Rheinische Post – Düsseldorf Stadt

Das Gift der bösen Königin

- VON DOROTHEE KRINGS

Im Märchengew­and der bösen Königin hat FDPPolitik­erin Marie-agnes Strack-zimmermann mit harten Versen gegen CDU-CHEF Friedrich Merz gegiftet. Dessen Partei fordert eine Entschuldi­gung – und tut sich damit keinen Gefallen. Die CDU wirkt nun wie ein Verein humorloser Beleidigte­r, die Satisfakti­on verlangen. Dabei hat Strack-zimmermann nicht auf politische­r, sondern auf karnevalis­tischer Bühne ausgeteilt und die Narrenfrei­heit genutzt. Dabei ist sie über das hinausgega­ngen, was höflich, gerecht und unter Ex-koalitions­partnern üblich ist. Doch sie tat es in der Bütt. Im Karneval ist Rücksichts­losigkeit erlaubt. Es macht ihn sogar aus. Die fünfte Jahreszeit steht nun mal nicht im Kalender. Sie ist ein besonderer Raum, in dem nicht taktiert, sondern gespottet werden soll. So hat Strack-zimmermann auch leichtes Spiel, alle Anwürfe zu kontern. Karnevalis­mus sei nicht gottgegebe­n, schrieb sie bei Twitter. Wer ihre Rede kritisiert, ist halt nicht jeck genug.

Dabei reagierte das Publikum in Aachen in den Passagen zu Merz recht verhalten. In ihrem karnevalis­tischen Furor hat Strack-zimmermann zwar durchaus Selbstiron­ie bewiesen, als sie sich selbst als die „Allergeils­te“einführte, doch fehlte ihrer Rede jenes delikate Maß an Milde, das Spott zwar bissig, aber auch weise macht. Die Kunst liegt ja darin, anzudeuten, was nicht ausgesproc­hen werden muss, und dem Gegner so viel Gesicht zu lassen, dass er lächeln kann.
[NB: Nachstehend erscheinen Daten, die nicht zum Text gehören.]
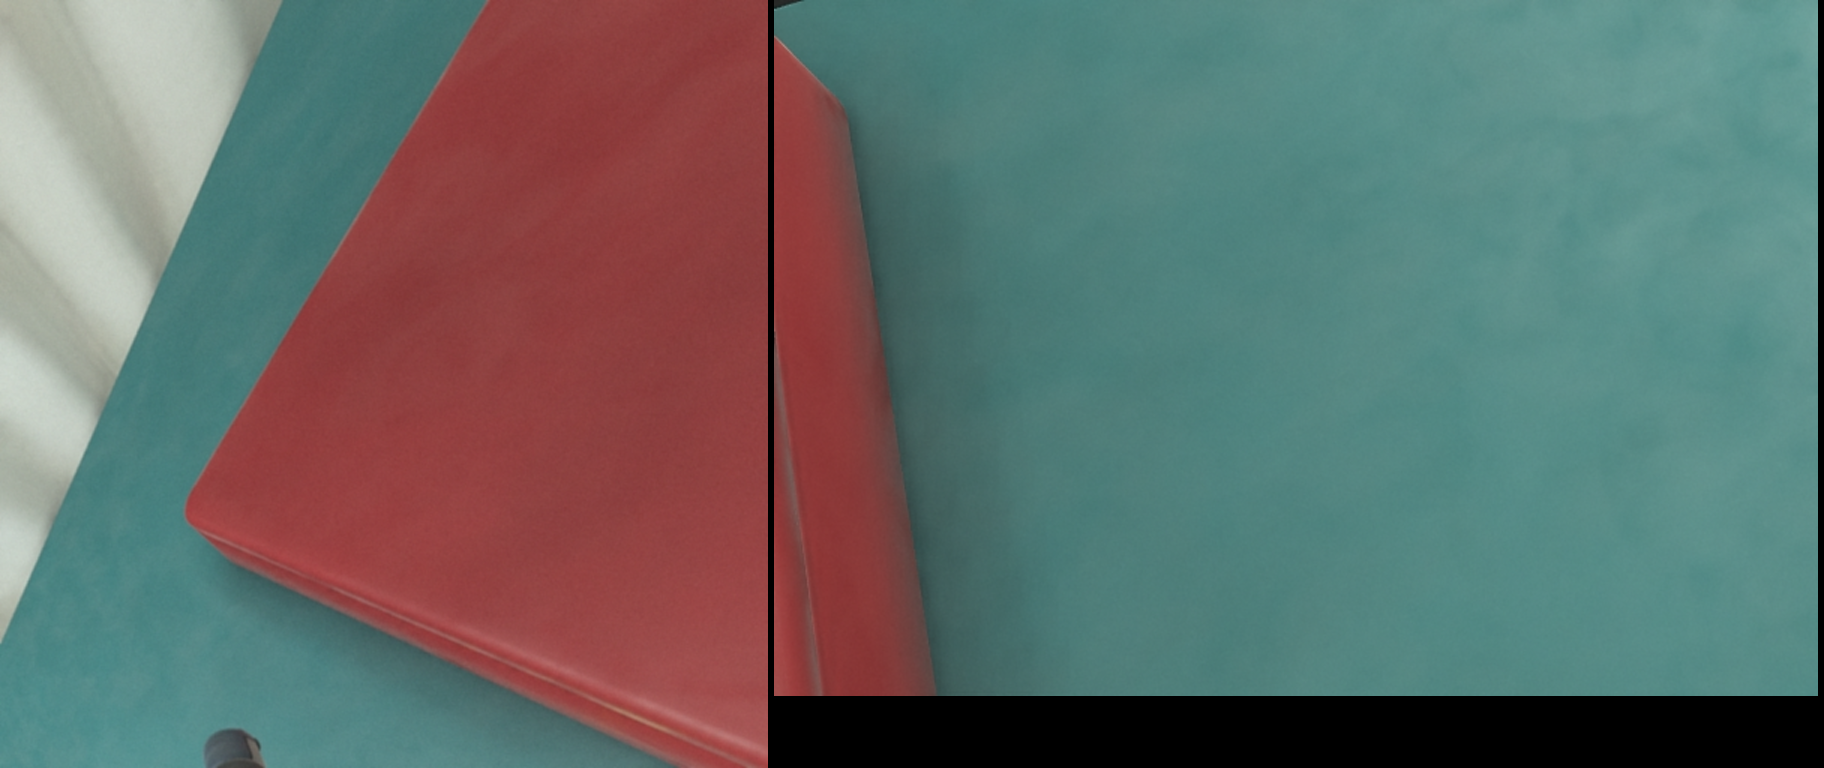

Merz konnte es nicht mehr. Das ist kein Zeichen von Humorlosig­keit, sondern spiegelt die Unerbittli­chkeit, mit der die böse Königin in der Bütt zuschlug. Wer da noch gelächelt hätte, hätte nicht richtig zugehört.

Die CDU hätte die Verse trotzdem besser verhallen lassen. Eine solche Vorlage kann auch genutzt werden, um Spott-resilienz zu beweisen. Nun werden die Reime wieder und wieder hervorgeho­lt. Ein Narr, wer Böses dabei denkt.